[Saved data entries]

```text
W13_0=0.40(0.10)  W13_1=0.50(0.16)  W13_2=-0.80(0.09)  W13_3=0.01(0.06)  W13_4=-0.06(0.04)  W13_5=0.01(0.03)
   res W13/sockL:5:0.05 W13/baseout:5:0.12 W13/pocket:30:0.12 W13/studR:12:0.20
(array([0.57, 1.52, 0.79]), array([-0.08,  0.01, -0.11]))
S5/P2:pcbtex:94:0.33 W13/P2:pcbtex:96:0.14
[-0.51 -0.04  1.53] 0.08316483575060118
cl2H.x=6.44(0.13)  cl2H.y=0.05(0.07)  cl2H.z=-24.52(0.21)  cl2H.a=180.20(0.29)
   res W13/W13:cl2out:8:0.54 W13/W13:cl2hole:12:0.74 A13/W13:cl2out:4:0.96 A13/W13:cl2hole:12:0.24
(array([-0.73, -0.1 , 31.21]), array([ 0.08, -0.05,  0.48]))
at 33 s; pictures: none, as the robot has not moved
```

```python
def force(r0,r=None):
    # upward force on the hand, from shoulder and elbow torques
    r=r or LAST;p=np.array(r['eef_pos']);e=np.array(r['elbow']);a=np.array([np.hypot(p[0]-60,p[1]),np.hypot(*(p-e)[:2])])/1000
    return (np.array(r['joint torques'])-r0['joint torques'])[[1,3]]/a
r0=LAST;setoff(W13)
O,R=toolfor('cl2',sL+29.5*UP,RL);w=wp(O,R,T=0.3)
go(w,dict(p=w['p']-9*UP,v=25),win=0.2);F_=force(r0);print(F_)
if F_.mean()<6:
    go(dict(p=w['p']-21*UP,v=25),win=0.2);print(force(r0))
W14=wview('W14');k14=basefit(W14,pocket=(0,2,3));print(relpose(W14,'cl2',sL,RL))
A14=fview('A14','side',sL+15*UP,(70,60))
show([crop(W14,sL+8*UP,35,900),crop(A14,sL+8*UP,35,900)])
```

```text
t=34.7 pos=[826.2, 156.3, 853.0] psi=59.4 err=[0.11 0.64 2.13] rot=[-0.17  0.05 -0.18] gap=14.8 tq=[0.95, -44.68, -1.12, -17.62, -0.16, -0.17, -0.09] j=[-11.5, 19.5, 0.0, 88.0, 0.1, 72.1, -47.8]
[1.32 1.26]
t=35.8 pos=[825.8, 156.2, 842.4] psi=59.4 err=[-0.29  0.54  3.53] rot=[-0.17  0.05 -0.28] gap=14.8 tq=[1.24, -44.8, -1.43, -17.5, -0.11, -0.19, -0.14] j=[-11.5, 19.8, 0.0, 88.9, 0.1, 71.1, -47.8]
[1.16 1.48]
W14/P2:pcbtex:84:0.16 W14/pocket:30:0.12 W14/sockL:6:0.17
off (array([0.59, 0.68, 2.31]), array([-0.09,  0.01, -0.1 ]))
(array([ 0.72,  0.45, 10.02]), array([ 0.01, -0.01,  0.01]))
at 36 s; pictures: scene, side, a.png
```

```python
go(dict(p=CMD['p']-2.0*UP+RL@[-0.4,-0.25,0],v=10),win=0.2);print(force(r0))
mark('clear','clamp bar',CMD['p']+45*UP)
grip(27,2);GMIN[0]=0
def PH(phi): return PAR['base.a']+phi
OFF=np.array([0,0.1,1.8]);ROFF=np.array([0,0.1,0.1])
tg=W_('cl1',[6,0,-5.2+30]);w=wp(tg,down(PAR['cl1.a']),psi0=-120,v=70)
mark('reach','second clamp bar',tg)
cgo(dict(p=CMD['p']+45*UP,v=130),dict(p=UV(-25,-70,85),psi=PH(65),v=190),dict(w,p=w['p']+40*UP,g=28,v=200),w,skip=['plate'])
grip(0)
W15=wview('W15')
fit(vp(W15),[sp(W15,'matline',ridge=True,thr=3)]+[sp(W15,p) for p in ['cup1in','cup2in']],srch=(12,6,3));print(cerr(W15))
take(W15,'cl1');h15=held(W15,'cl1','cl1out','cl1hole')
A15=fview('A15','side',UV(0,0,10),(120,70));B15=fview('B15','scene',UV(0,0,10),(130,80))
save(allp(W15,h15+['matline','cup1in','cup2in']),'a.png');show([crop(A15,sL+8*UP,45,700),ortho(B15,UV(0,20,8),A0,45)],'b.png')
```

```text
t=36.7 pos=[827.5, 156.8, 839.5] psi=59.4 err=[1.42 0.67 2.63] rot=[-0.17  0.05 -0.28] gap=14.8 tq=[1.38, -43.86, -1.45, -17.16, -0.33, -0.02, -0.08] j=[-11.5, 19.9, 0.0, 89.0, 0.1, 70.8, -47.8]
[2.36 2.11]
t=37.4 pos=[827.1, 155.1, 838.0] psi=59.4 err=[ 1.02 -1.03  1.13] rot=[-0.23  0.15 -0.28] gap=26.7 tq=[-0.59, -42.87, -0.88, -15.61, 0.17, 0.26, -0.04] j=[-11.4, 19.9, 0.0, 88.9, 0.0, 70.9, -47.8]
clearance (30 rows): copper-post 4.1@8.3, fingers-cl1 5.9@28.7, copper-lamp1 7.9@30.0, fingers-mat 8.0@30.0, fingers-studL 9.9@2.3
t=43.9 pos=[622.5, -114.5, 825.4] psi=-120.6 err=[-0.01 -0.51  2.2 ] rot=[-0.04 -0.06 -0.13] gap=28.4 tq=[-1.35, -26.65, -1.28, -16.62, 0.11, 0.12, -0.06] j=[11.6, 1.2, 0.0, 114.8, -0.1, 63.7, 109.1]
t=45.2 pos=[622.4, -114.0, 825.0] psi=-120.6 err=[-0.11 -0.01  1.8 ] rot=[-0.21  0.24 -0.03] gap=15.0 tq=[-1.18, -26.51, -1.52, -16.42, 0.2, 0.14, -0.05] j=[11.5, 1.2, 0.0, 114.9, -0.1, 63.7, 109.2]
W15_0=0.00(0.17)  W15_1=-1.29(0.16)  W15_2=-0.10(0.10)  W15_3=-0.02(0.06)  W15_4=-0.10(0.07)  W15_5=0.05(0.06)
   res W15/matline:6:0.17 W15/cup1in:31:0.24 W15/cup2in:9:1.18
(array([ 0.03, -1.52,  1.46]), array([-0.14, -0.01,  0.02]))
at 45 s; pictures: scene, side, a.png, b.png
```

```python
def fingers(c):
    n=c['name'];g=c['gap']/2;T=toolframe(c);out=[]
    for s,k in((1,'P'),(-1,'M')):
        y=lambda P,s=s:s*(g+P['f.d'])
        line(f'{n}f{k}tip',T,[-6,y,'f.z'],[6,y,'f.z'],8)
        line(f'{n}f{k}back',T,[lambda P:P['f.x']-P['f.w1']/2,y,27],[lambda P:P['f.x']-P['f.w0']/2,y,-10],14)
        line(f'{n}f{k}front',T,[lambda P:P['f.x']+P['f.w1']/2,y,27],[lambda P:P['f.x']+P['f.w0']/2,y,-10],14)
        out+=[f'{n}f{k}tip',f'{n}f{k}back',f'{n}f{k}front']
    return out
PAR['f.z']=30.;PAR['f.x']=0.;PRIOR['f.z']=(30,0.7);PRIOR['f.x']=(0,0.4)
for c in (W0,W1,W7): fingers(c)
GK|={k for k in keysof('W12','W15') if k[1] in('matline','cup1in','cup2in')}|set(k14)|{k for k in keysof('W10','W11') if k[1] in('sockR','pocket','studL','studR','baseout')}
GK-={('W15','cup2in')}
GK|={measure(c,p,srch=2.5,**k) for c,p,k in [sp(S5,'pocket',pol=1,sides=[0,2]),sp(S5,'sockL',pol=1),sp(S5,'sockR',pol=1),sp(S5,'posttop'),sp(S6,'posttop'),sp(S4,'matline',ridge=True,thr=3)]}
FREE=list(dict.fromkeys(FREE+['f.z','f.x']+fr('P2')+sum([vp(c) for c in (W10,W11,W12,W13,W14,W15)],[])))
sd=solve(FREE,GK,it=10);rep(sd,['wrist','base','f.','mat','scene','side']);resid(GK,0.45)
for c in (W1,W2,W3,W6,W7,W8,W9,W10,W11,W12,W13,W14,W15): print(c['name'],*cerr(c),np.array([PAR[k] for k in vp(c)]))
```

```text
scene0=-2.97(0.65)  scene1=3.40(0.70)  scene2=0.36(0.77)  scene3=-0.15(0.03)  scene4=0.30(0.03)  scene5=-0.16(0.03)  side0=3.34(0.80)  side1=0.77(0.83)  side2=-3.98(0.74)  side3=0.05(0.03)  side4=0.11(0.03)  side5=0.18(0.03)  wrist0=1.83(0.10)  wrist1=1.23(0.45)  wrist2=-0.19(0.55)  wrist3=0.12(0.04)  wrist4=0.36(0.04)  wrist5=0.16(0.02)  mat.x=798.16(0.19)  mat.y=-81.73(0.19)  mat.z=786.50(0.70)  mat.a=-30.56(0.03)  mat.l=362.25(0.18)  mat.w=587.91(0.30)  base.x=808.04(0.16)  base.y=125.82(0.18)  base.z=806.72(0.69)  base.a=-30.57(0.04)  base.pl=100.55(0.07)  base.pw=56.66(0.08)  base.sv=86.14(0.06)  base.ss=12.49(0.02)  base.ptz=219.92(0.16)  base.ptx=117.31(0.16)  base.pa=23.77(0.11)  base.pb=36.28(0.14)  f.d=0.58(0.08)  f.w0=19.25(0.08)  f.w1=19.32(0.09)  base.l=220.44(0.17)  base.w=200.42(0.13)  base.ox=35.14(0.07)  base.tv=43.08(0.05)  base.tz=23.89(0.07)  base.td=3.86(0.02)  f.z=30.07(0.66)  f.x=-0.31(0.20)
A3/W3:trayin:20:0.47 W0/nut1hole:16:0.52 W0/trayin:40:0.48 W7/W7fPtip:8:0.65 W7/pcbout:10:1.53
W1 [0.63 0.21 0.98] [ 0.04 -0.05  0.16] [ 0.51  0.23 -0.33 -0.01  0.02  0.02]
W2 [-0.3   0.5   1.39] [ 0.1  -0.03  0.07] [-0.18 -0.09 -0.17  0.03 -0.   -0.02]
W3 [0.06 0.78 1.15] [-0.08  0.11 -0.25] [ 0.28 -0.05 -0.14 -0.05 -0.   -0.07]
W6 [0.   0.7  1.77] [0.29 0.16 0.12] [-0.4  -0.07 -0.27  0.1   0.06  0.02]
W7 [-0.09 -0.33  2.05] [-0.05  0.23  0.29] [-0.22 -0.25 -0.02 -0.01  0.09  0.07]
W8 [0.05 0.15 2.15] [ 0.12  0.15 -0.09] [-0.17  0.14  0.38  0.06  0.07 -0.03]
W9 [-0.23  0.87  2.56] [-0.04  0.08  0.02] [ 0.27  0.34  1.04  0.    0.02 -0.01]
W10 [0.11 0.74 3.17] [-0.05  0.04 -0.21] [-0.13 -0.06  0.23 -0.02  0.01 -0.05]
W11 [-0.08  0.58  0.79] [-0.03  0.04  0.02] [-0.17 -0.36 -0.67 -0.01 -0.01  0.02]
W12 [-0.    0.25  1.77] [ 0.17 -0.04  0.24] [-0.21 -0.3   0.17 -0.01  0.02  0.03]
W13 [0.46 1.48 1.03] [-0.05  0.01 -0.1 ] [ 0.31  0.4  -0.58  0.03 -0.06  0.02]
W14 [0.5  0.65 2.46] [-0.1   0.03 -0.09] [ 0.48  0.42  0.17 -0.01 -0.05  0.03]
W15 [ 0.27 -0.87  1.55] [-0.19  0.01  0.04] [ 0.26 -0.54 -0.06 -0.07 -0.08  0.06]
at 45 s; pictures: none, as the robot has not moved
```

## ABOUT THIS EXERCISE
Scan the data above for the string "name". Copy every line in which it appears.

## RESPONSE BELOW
    n=c['name'];g=c['gap']/2;T=toolframe(c);out=[]
for c in (W1,W2,W3,W6,W7,W8,W9,W10,W11,W12,W13,W14,W15): print(c['name'],*cerr(c),np.array([PAR[k] for k in vp(c)]))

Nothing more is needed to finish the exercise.